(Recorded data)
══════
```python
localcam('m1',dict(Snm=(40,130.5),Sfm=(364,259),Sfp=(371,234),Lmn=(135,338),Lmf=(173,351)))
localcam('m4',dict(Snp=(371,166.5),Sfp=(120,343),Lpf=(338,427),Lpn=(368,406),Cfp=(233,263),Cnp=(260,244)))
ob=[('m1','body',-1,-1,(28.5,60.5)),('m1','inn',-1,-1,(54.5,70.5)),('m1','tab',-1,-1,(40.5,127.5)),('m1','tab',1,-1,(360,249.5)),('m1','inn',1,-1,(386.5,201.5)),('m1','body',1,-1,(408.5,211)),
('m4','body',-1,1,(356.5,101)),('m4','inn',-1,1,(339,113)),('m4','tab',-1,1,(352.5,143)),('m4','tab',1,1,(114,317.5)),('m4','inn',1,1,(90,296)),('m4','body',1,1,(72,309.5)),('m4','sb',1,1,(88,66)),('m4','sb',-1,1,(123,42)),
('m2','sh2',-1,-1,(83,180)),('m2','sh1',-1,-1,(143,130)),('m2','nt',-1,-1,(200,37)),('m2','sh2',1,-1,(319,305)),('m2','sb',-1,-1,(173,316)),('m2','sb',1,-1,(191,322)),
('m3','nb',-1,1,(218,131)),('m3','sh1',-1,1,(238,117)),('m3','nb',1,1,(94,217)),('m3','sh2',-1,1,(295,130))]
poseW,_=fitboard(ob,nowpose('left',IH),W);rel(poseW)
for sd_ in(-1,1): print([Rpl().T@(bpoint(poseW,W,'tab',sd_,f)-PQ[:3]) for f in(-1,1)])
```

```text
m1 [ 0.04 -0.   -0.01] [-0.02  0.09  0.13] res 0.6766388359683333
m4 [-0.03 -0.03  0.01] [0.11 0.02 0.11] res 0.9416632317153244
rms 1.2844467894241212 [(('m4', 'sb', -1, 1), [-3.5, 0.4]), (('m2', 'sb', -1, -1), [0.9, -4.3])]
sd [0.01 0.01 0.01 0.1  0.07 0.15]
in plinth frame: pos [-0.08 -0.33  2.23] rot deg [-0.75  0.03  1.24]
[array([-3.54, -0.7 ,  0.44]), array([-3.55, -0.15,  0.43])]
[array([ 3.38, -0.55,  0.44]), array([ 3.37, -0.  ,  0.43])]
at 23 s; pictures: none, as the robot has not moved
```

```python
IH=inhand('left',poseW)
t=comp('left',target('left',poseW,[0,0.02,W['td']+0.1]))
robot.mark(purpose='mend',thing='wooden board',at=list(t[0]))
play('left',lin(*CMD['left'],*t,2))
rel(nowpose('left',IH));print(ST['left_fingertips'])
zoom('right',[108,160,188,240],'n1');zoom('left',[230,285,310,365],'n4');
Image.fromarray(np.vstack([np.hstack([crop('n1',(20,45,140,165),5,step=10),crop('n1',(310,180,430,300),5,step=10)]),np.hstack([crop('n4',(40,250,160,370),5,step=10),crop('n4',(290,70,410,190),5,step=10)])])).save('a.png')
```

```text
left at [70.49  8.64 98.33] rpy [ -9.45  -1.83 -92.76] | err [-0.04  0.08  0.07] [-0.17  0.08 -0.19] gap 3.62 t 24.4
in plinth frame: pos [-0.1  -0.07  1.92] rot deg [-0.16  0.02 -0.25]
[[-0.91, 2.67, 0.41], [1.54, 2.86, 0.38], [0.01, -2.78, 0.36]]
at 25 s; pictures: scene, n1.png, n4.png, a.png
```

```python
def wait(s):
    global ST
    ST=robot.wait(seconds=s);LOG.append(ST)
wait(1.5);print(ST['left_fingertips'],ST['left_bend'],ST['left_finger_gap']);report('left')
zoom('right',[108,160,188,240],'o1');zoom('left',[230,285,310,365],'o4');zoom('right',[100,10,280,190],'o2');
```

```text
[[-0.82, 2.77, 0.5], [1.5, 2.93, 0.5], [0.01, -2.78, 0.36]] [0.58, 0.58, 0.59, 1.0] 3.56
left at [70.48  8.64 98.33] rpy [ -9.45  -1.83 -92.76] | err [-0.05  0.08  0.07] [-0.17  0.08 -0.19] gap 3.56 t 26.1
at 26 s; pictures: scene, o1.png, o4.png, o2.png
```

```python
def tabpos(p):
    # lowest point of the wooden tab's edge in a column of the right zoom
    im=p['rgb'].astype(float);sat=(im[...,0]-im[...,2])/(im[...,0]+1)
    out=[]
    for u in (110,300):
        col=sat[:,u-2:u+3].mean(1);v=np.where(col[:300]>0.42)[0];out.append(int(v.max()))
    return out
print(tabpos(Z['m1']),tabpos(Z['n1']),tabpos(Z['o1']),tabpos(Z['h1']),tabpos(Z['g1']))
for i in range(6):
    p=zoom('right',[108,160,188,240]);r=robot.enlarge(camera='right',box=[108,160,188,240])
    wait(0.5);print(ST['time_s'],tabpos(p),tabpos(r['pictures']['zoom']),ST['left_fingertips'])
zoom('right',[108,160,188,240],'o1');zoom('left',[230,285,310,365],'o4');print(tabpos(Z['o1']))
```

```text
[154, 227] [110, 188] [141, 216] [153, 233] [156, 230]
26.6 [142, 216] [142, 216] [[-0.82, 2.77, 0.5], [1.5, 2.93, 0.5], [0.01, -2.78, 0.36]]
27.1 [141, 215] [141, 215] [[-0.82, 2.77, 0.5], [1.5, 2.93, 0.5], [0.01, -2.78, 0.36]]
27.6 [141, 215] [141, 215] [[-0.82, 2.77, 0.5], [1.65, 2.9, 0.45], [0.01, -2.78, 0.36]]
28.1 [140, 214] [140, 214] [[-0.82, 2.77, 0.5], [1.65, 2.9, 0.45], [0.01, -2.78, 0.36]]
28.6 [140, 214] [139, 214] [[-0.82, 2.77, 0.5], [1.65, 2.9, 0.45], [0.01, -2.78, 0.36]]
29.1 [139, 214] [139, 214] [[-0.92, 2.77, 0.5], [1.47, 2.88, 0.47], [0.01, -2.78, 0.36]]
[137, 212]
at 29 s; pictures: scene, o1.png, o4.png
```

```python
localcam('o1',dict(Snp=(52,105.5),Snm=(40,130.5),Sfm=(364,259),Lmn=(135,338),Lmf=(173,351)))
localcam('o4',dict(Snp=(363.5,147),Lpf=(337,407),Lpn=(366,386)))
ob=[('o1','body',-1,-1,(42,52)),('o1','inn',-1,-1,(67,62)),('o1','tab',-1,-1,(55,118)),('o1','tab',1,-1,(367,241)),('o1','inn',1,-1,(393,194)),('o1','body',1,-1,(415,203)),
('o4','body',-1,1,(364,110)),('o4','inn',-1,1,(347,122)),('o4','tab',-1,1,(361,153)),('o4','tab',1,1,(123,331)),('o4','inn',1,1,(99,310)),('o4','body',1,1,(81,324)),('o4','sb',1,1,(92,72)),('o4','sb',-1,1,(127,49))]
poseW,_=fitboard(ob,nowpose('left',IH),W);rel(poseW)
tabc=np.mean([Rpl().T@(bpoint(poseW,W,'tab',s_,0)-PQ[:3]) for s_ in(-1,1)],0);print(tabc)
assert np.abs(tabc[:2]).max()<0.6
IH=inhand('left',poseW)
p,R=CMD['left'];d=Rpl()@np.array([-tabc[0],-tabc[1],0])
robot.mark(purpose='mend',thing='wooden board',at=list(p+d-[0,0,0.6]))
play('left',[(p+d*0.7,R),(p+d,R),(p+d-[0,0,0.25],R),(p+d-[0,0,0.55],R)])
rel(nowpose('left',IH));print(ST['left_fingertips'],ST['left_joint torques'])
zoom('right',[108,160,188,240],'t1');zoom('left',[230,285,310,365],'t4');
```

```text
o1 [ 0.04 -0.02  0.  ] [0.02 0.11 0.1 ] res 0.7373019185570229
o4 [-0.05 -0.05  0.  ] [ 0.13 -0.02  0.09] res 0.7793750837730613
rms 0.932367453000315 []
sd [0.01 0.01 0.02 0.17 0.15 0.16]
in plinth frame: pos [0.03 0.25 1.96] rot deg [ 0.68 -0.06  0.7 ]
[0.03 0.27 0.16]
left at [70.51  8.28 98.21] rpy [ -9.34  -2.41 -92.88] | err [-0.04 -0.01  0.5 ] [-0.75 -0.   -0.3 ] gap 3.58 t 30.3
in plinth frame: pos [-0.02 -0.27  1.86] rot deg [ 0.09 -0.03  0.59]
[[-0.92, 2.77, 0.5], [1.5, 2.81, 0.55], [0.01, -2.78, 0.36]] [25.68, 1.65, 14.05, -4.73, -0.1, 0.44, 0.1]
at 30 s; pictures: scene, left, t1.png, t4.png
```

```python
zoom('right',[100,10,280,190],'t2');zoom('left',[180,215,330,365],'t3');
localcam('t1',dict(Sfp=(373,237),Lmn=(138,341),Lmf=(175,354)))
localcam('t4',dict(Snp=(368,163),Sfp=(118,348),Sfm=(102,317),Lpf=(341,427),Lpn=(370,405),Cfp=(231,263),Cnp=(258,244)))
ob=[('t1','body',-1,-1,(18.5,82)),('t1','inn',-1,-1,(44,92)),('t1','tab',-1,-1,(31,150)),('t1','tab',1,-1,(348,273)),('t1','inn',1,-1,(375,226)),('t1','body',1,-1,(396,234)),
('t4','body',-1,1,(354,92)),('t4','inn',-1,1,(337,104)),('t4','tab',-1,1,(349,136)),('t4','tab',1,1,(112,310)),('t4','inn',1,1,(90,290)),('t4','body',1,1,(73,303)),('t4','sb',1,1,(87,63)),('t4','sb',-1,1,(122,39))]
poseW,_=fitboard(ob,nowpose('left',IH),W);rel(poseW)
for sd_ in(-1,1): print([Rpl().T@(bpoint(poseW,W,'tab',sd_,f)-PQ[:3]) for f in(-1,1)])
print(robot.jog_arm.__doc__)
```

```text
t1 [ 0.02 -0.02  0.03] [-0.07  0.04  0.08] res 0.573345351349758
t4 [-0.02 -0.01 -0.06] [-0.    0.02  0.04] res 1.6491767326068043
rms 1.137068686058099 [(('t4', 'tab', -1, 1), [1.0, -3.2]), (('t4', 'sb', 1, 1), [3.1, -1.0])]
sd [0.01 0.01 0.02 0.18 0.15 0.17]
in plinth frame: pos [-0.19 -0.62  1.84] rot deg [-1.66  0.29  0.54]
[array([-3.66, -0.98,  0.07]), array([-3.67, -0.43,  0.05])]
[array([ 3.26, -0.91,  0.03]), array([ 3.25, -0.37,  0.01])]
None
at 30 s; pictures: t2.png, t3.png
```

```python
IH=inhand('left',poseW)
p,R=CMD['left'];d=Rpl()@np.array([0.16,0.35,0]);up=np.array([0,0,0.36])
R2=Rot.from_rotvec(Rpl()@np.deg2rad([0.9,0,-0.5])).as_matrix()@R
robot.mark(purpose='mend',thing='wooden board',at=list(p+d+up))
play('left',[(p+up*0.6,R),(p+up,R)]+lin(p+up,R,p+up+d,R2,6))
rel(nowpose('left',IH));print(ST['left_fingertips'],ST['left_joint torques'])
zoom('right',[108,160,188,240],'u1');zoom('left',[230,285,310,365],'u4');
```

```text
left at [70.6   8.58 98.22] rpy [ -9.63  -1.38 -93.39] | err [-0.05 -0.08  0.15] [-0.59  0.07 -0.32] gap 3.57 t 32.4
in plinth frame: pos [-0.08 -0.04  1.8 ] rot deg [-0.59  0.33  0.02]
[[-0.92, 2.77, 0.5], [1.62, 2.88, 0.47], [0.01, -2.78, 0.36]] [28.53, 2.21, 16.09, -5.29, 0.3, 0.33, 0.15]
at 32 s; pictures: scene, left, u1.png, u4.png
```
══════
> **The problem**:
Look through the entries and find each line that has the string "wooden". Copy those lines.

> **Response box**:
robot.mark(purpose='mend',thing='wooden board',at=list(t[0]))
    # lowest point of the wooden tab's edge in a column of the right zoom
robot.mark(purpose='mend',thing='wooden board',at=list(p+d-[0,0,0.6]))
robot.mark(purpose='mend',thing='wooden board',at=list(p+d+up))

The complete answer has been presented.